Par un mémoire en défense, enregistré le 26 avril 2021, l’administrateur général des finances publiques en charge de la direction de contrôle fiscal Centre-Est conclut au rejet de la requête.
Il soutient que les moyens soulevés par la requérante ne sont pas fondés.
Les parties ont été informées par une lettre du 10 mai 2021 que cette affaire était susceptible, à compter du 21 juin 2021, de faire l’objet d’une clôture d’instruction à effet immédiat en application des dispositions de l’article R. 611-11-1 du code de justice administrative.
La clôture de l’instruction a été fixée au 18 août 2021 par ordonnance du même jour.

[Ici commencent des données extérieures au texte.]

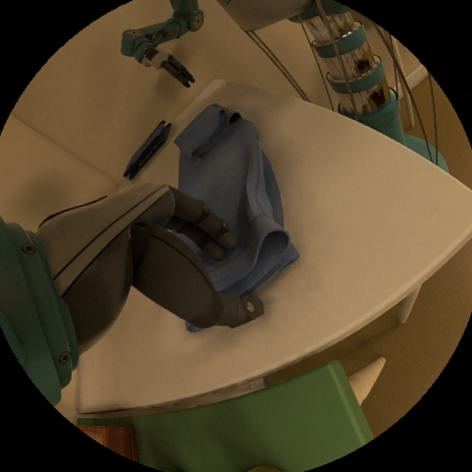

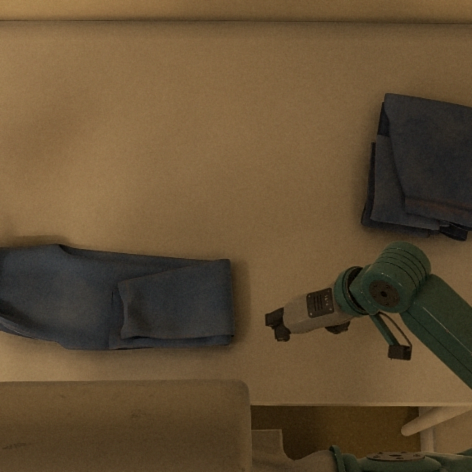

Les parties ont été informées le 18 août 2021, en application des dispositions de l’article R. 611-7 du code de justice administrative, de ce que le jugement était susceptible d’être fondé sur un moyen relevé d’office, tiré de l’irrecevabilité des conclusions à fin de versement d’intérêts moratoires, en l’absence de litige né et actuel sur ce point avec le comptable compétent.
Vu les autres pièces du dossier.
Vu :
- le code général des impôts et le livre des procédures fiscales ;
- le code de justice administrative.
Les parties ont été régulièrement averties du jour de l’audience.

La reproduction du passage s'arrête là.